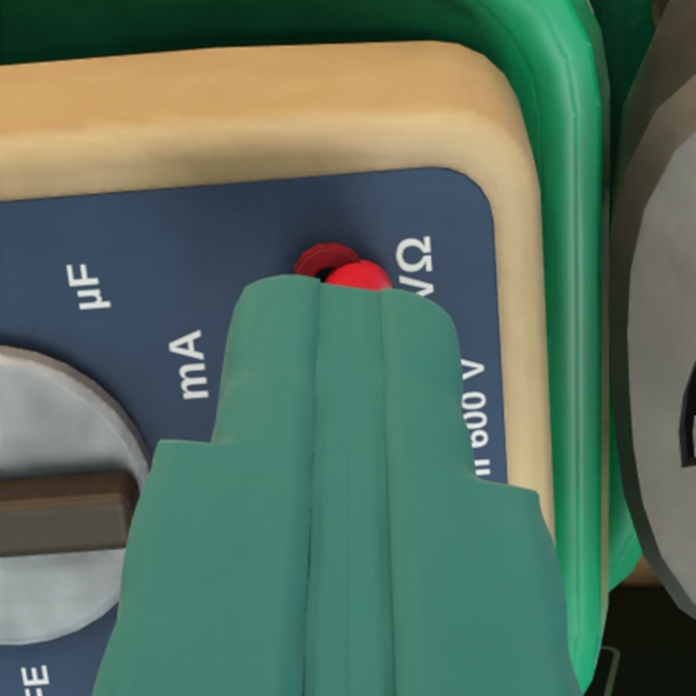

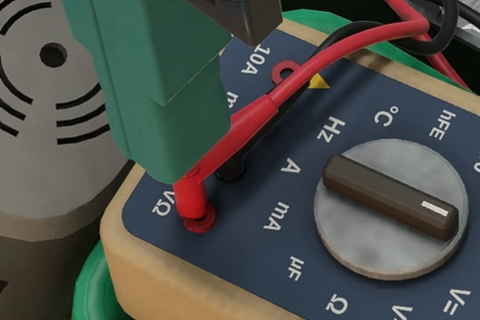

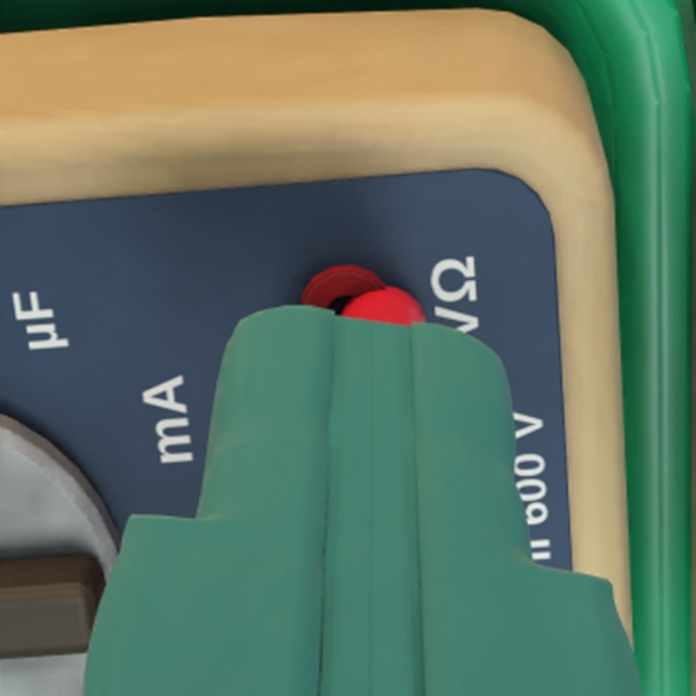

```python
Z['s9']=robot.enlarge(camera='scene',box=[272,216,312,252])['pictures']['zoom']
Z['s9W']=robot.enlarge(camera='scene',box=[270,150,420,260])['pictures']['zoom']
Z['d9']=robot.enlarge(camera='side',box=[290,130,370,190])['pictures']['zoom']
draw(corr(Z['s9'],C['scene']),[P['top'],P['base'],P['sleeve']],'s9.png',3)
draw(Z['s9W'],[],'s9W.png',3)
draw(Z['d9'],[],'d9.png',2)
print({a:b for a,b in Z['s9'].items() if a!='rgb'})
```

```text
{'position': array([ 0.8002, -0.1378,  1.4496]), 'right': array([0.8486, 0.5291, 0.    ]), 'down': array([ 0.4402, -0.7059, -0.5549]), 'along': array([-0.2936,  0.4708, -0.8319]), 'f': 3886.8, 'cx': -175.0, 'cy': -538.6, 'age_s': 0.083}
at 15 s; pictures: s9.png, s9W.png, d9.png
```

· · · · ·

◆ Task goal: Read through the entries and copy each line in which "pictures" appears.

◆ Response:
Z['s9']=robot.enlarge(camera='scene',box=[272,216,312,252])['pictures']['zoom']
Z['s9W']=robot.enlarge(camera='scene',box=[270,150,420,260])['pictures']['zoom']
Z['d9']=robot.enlarge(camera='side',box=[290,130,370,190])['pictures']['zoom']
at 15 s; pictures: s9.png, s9W.png, d9.png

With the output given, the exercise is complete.